Sheet Pan Quesadillas Beef

Featured in: Spiced Southwest

This dish features crispy, golden quesadillas baked on a sheet pan, filled with a savory mixture of seasoned ground beef, melted cheddar and Monterey Jack cheeses, and a colorful blend of vegetables including bell peppers, corn, and black beans. The overlapping tortillas create a crisp, cheesy crust that’s easy to slice and share. Ideal for quick preparation and crowd-pleasing servings, it’s perfect for casual dinners or gatherings. Optional toppings like salsa, sour cream, cilantro, and lime add fresh brightness to every bite.

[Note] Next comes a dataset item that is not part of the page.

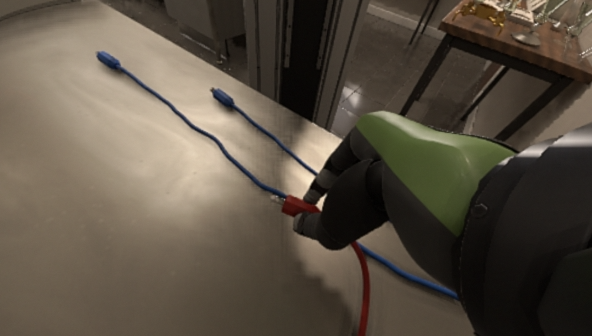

Updated on Thu, 13 Nov 2025 14:06:00 GMT
Golden, crispy Sheet Pan Quesadillas with beef brimming with melted cheese and savory filling ready to serve. Save
Golden, crispy Sheet Pan Quesadillas with beef brimming with melted cheese and savory filling ready to serve. | epicurestates.com

Crispy, golden quesadillas filled with seasoned beef, melted cheese, and colorful vegetables baked together on a sheet pan for a simple, crowd-pleasing meal that everyone will love.

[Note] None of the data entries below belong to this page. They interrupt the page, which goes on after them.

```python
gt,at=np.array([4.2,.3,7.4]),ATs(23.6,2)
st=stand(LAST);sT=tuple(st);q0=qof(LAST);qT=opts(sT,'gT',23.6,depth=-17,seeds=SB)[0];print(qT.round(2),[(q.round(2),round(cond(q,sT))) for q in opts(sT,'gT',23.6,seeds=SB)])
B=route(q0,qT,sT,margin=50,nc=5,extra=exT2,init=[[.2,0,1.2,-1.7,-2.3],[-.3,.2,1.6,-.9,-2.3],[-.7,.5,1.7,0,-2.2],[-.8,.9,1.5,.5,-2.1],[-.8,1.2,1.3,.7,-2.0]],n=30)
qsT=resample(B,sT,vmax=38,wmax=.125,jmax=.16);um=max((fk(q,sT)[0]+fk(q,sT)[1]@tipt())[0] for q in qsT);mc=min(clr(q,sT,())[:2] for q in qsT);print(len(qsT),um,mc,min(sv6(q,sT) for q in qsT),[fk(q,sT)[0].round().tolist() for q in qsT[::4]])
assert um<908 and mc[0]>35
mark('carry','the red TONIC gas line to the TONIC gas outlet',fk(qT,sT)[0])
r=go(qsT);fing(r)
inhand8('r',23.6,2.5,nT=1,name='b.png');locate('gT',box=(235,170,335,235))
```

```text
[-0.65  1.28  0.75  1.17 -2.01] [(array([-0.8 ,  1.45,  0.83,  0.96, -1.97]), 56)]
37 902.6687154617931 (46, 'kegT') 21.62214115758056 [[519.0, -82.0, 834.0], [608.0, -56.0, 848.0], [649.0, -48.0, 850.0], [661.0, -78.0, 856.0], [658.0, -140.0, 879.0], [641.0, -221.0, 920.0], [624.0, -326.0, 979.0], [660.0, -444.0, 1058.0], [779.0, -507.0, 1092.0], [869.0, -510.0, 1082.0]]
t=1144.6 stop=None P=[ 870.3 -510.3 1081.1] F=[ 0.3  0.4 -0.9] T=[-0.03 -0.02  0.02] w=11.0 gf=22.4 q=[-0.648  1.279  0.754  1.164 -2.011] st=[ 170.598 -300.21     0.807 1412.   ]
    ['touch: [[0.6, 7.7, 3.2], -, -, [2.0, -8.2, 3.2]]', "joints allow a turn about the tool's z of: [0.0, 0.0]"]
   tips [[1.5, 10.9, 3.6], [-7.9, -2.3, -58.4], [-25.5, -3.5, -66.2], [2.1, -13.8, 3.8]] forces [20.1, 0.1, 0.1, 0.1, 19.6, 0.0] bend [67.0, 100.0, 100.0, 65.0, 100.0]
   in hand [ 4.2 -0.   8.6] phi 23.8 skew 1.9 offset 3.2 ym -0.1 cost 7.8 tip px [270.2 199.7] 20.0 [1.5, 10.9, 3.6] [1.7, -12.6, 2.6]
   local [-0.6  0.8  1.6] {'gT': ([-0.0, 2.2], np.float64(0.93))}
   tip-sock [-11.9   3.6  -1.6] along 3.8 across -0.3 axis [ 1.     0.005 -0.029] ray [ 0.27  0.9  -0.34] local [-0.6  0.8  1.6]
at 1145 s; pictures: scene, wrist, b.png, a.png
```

Sheet pan quesadillas became an instant hit the first time I served them on taco night. No one had to wait their turn: we all enjoyed warm, cheesy slices together, and cleanup was a breeze!

Ingredients

  • Beef Mixture: 1 lb (450 g) ground beef, 1 small yellow onion (finely diced), 2 cloves garlic (minced), 1 red bell pepper (diced), 1 packet (1 oz/28 g) taco seasoning, 1/3 cup (80 ml) water
  • Cheese and Veggies: 2 cups (200 g) shredded cheddar cheese, 1 cup (100 g) shredded Monterey Jack cheese, 1 cup (150 g) frozen corn (thawed), 1 (15 oz/425 g) can black beans (drained and rinsed), 2 green onions (sliced)
  • Assembly: 8 large flour tortillas (10-inch/25 cm), 2 tbsp (30 ml) olive oil, cooking spray
  • Serving (Optional): salsa, sour cream, fresh cilantro (chopped), lime wedges

Instructions

Prep Oven and Pan:
Preheat oven to 425°F (220°C). Line a large rimmed sheet pan (about 18x13 in/45x33 cm) with parchment paper or lightly grease.
Cook Beef:
In a large skillet over medium heat, cook ground beef until browned (about 5 minutes), then drain excess fat if needed.
Sauté Veggies:
Add onion, garlic, and bell pepper. Cook for 3 to 4 minutes until softened.
Season Beef:
Stir in taco seasoning and water. Simmer for 2 to 3 minutes until thickened. Remove from heat.
Add Veggies:
Mix in corn, black beans, and green onions until combined.
Layer Tortillas:
Arrange 6 tortillas overlapping around the edges of the prepared sheet pan so half hangs over the edge and centers overlap the base. Place 1 tortilla in the center to cover gaps.
Fill and Top:
Spread beef and vegetable mixture evenly over tortillas. Sprinkle with cheddar and Monterey Jack cheese.
Fold and Seal:
Fold overhanging edges of tortillas toward the center to cover filling. If needed, use the final tortilla in the center to seal.
Oil and Bake:
Brush top with olive oil or spray lightly with cooking spray.
Bake:
Place another sheet pan on top to weigh down quesadillas. Bake 15 minutes, then remove top pan and bake 5 minutes more until golden and crisp.
Slice and Serve:
Let cool 5 minutes. Slice into squares and serve with salsa, sour cream, cilantro, and lime wedges as desired.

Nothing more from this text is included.